= Schmidt decision =

Schmidt v Calgary Board of Education (Alberta Supreme Court, Appellate Division, Sinclair, Clement and Moir, JJ.A. October 26, 1976) is the basis for the legal requirement in Alberta that, where a separate school jurisdiction exists, members of the minority faith that established the separate school jurisdiction must be considered and treated as residents, electors, and ratepayers of the separate school jurisdiction. Approximately 40 percent of the land area of Alberta is covered by separate school jurisdiction.

This decision was handed down prior to the enactment of the Charter of Rights and Freedoms in 1982, and it has not been appealed to the Supreme Court of Canada so it is not ultimately determinative of the issue.

In addition, as the system is based on the School Ordinance of the North-West Territories (1901), it only applies to schools in Alberta and Saskatchewan.
==Legal significance==

Schmidt is a civil rights case, pre-Canadian Charter of Rights and Freedoms.
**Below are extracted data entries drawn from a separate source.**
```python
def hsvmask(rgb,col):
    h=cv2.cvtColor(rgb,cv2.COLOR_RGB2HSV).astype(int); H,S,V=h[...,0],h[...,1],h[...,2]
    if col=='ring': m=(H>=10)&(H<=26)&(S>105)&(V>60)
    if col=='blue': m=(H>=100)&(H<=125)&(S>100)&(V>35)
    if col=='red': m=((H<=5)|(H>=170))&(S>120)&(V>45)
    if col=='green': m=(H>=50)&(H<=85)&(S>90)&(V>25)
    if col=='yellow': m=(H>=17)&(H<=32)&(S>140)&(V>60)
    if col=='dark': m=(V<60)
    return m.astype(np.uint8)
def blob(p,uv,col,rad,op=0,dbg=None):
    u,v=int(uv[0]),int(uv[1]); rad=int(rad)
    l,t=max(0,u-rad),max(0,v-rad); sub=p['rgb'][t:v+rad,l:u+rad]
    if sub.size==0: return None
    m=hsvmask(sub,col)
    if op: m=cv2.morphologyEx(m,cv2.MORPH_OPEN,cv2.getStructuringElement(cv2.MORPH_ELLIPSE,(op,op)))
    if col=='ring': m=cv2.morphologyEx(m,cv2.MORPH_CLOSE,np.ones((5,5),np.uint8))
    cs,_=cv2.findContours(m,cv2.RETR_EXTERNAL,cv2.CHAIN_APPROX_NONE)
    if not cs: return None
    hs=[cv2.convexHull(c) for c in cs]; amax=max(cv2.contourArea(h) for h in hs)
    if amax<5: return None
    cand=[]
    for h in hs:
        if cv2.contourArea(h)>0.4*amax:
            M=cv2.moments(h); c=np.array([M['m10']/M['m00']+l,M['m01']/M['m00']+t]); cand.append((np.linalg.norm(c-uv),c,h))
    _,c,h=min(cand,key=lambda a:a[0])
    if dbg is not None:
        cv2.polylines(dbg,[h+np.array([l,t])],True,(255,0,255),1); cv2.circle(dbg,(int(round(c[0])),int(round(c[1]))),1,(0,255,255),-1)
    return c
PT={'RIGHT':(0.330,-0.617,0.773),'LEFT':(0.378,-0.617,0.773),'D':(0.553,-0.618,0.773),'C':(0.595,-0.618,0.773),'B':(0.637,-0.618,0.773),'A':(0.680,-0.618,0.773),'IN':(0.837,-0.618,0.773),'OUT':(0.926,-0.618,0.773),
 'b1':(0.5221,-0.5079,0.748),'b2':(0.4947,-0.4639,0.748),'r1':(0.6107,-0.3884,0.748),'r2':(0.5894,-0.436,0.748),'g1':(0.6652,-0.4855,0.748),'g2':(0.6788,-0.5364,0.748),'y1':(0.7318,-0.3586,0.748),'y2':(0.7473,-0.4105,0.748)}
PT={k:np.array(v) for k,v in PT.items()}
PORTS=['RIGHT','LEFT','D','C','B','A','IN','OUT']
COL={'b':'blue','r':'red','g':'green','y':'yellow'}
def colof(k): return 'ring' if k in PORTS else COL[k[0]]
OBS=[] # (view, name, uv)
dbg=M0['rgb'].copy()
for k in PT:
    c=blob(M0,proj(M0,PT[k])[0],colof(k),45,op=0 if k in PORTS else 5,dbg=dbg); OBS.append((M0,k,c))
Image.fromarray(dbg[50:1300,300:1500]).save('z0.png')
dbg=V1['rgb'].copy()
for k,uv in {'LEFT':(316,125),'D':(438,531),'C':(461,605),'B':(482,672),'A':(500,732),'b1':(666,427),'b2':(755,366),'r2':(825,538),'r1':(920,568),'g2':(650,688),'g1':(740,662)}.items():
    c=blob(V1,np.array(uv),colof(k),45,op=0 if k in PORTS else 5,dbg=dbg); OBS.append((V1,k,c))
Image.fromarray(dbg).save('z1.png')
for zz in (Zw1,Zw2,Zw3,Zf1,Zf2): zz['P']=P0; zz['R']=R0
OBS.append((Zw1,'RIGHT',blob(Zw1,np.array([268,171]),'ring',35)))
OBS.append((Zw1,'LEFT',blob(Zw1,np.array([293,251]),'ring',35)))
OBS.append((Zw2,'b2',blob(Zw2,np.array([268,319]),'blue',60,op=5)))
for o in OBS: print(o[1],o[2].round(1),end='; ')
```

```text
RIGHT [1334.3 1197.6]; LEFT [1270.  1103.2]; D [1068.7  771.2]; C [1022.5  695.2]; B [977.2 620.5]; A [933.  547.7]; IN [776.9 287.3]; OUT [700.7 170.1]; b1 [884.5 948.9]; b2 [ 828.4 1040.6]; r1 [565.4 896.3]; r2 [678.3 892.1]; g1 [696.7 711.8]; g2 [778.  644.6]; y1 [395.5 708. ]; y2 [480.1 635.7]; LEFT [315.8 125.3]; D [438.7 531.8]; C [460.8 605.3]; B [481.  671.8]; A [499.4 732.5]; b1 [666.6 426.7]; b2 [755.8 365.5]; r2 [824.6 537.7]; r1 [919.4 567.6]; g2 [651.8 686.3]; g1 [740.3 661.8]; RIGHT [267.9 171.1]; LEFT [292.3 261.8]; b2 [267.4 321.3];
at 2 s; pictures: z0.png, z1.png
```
The key question is whether there was an illegal expression of discrimination on the basis of religious beliefs, contrary to the Alberta Individual Rights Protection Act, 1972 (Individual's Rights Protection Act, 1972 (Alta.), c.2, s.3(b) - School Act, R.S.A. 1970, c. 329, ss. 53,142, 143).

It is also a constitutional law case, relating to the provisions that enshrine the rights of those who choose to establish and operate separate schools in Alberta. (British North America Act, 1867, s. 93 - Alberta Act, 1905 (Can.), c.3, s. 17 - Individual's Rights Protection Act, 1972 (Alta.), c. 2, ss.1(2), 3(b))

==History==

The applicant, Mr. Schmidt, was Roman Catholic, and the father of two school-aged children. The parents had earlier lived in Ontario, where they had enrolled their daughters in a public school, although a Roman Catholic school was available to them. In Ontario, members of the minority faith have the option of being residents, electors, and ratepayers of the public school system.

Mr. Schmidt's employer, Air Canada, transferred him to Calgary, where he sought to enroll his children in the public school system as he had done in Ontario. While visiting a local public elementary school, a teacher asked about his religion. Mr. Schmidt answered that he was Catholic. After this encounter, staff of the Calgary Board of Education advised Mr. Schmidt that he must either pay a non-resident tuition fee for each child or sign a paper saying that he was not a Roman Catholic.

Mr. Schmidt paid the fee to enroll his children at the public school but at the same time lodged a complaint with the Alberta Human Rights Commission. Mr. Schmidt, although a Roman Catholic, supported public school education and preferred to have his daughters educated in a public school.

A Board of Inquiry, organized pursuant to the Individual Rights Protection Act, 1972 (Alberta), found against him and upheld the proposition that, in Alberta, wherever a separate school jurisdiction exists, members of the minority faith that established the separate school jurisdiction must be considered and treated as residents, electors, and ratepayers of the separate school jurisdiction. The Board of Inquiry concluded that Mr. Schmidt would have to enroll his children with the Calgary Roman Catholic Separate School District and ask that district to enter into a tuition agreement with the Calgary Board of Education so that it (CBE) would enroll his child.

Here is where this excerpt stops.